Alors parlons vin ! Pour moi, La Baronne G. est un vin modèle Rapport B. Là je vous sens ébranlés, moins ramenard, prêt à me rendre les armes. En effet ce vin permet à des consommateurs, qui ne peuvent accéder au cousu main de s’offrir du plaisir à un prix abordable. C’est un modèle qui, dans la langue bordelaise, se définit comme un second vin, celui du Château Siaurac la plus grande propriété de Lalande de Pomerol, jouxtant Pomerol. 80%merlot, 20% cabernet franc sur de l’argile et des graves, La Baronne G. s’affiche délibérément bordelaise, le vin est équilibré, souple, fruité, facile à boire dans sa jeunesse. Cousine germaine de la Cuvée Plaisir, la nouvelle venue garde la patte d’Alain Reynaud qui a veillé sur son berceau. Reste à vous dire, même s’il est malséant de parler argent, que vous pouvez vous offrir un flacon de Baronne G pour environ 10€
La seconde femme délurée je l’ai croisée le lendemain rue Vergniaud à Saint-Emilion (pour la petite histoire j’ai habité une grosse poignée d’années rue Vergniaud dans le treizième arrondissement). Mes intuitions sont pour moi des maîtresses impérieuses et je leur cède sans combattre. Donc dès l’entame de ce second jour je me rendais d’un pas assuré, sous un ciel d’une pureté de rosière, chez mon ami Jean-Luc Thunevin, comme moi mauvais berger du vin français, bad boy (lire absolument cette chronique datée du 26 mars 2008 link.) Première bonne nouvelle, en descendant la rue Guadet je tombais sur un autre ami cher à mon cœur, François Des Ligneris, et comme j’étais perdu – en dehors de Paris je me perds tout le temps, et pourtant là j’avais un guide mais Sophie, comme la majorité des femmes, n’est pas dotée du sens de l’orientation – je lui demandais donc le chemin de la maison Thunevin. Il s’y rendait alors nous le suivons. Au détour de la conversation il évoquait une nouvellement arrivée dans la bergerie : une certaine Bad Girl. À partir de cet instant, comme vous pouvez vous l’imaginer mon sang bouillonnait, impatient, j'étais en état de lubricité neuronale. Alors dès mon arrivée, après avoir salué Murielle et Jean-Luc, absorbé ma dose de caféine, je me ruais vers cette nouvelle rétive. Cette Bad Girl est la fille de Murielle. Présentation faite, avant même de la savourer, je la mitraillais sous tous les angles.
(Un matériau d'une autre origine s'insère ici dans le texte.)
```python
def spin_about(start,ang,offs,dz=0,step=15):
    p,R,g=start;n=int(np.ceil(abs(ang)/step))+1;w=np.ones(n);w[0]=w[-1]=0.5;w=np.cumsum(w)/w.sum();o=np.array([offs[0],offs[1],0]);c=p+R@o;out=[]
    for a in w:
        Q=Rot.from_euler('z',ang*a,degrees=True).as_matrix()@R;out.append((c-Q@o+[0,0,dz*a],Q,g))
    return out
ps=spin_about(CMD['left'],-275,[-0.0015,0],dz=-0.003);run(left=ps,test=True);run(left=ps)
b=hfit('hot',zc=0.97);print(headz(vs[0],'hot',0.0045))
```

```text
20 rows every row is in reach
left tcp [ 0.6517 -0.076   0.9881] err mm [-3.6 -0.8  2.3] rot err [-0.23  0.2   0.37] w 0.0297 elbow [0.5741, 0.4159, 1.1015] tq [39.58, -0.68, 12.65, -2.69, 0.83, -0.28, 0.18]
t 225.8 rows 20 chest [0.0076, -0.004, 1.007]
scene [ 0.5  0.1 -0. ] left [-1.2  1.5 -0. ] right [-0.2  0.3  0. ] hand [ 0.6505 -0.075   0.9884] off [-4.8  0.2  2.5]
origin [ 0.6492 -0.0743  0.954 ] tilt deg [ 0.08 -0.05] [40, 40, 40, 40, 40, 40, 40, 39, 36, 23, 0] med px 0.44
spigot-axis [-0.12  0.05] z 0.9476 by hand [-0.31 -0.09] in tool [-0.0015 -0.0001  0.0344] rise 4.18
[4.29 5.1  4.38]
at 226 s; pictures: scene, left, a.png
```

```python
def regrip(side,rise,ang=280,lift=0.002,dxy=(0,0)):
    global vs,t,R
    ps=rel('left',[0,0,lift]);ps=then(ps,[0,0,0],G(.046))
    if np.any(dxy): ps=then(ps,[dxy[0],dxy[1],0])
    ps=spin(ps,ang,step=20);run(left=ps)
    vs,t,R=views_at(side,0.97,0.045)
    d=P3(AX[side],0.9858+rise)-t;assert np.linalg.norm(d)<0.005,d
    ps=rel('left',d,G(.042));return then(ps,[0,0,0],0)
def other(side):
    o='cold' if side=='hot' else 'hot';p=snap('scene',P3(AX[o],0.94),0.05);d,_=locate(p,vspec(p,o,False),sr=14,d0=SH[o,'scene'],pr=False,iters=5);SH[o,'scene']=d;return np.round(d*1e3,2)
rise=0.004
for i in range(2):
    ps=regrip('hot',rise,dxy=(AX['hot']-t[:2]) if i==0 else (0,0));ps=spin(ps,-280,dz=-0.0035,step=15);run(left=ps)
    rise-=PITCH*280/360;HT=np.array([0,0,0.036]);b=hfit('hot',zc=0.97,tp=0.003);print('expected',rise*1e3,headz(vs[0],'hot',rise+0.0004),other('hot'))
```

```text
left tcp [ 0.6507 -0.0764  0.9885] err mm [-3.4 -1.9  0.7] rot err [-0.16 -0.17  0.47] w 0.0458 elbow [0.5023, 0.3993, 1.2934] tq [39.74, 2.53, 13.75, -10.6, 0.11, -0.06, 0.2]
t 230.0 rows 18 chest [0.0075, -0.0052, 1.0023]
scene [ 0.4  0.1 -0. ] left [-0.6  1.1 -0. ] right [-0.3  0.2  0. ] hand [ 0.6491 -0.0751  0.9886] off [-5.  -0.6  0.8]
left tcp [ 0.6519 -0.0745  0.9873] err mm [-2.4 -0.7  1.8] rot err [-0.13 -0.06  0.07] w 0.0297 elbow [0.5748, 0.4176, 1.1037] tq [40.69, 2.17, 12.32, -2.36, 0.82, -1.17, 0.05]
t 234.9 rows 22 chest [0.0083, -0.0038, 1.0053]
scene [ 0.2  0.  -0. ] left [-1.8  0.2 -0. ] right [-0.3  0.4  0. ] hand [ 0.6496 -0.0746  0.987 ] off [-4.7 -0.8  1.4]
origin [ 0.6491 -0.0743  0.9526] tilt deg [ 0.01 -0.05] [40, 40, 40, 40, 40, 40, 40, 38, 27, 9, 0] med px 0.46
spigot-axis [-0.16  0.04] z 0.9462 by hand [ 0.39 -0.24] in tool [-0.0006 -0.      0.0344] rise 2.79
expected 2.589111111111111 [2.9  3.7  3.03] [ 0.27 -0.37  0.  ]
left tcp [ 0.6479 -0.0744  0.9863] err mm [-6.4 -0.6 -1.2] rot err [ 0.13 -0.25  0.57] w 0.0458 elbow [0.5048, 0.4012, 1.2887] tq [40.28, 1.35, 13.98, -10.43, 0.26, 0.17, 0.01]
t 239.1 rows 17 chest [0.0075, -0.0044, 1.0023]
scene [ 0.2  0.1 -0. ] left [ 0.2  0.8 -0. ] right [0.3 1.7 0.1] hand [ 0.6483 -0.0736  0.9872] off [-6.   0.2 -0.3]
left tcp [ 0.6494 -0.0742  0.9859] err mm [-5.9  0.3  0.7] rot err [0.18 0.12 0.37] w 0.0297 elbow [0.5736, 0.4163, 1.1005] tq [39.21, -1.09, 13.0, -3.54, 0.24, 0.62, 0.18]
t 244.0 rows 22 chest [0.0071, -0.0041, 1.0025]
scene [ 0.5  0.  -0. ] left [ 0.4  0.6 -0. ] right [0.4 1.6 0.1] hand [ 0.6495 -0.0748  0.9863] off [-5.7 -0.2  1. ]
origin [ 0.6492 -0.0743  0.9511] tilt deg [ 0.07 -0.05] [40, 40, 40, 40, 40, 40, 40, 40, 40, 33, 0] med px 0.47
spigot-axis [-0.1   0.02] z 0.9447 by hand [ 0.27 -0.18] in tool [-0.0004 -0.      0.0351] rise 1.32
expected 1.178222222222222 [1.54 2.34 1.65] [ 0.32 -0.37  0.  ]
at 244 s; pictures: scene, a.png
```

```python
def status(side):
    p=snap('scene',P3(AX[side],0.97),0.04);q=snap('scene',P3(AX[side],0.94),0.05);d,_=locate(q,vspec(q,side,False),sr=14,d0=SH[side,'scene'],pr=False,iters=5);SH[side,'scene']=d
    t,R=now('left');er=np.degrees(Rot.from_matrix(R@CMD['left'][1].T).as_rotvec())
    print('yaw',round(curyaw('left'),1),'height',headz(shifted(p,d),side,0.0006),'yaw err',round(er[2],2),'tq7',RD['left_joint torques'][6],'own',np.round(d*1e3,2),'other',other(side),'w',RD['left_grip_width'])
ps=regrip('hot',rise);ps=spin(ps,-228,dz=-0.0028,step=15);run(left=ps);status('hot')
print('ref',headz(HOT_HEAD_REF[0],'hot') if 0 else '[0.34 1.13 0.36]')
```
L’effrontée, comme vous pouvez le constater sur mes clichés, en rosissait de bonheur.
Du côté vin, Bag Girl est un Crémant de Bordeaux, harmonieux, équilibré, joyeux, fines bulles, bien dans l’esprit de la gamme des Bad car il s’inscrit, comme le flèche sur l’étiquette et la contre-étiquette l’unique brebis du troupeau qui va à contre-courant, hors le discours dominant des amateurs qui font de l’Extra-Brut l’alpha et l’oméga des bulles qui plaisent. J’ai goûté et je dois avouer que j’ai retrouvé dans cette Bad Girl tous les éléments de langage – c’est très, très bien porté de nos jours l’élément de langage – que je serine depuis des années à propos des néo-consommateurs qui abordent le vin sous l’angle festif. Comme il faut que jeunesse se passe et que faire la fête c’est bon pour le moral, et Dieu sait que les Français sont fichtrement pessimistes, les bulles s’imposent. Des bulles qui assurent la transition avec les soft-drink, des bulles avec de la vivacité mais juste ce qu’il faut de sucrosité. Mon hymne, plusieurs fois entonné, pour les méthodes ancestrales, bien douces, bien jeunes, va dans le même sens. Alors cette Bad Girl bien lookée, avenante, positionnée assez haut environ 15€, qui vient prendre place sur un marché dynamique et porteur, va devoir lutter contre les idées reçues qui ... allez je ne vais pas repasser les plats.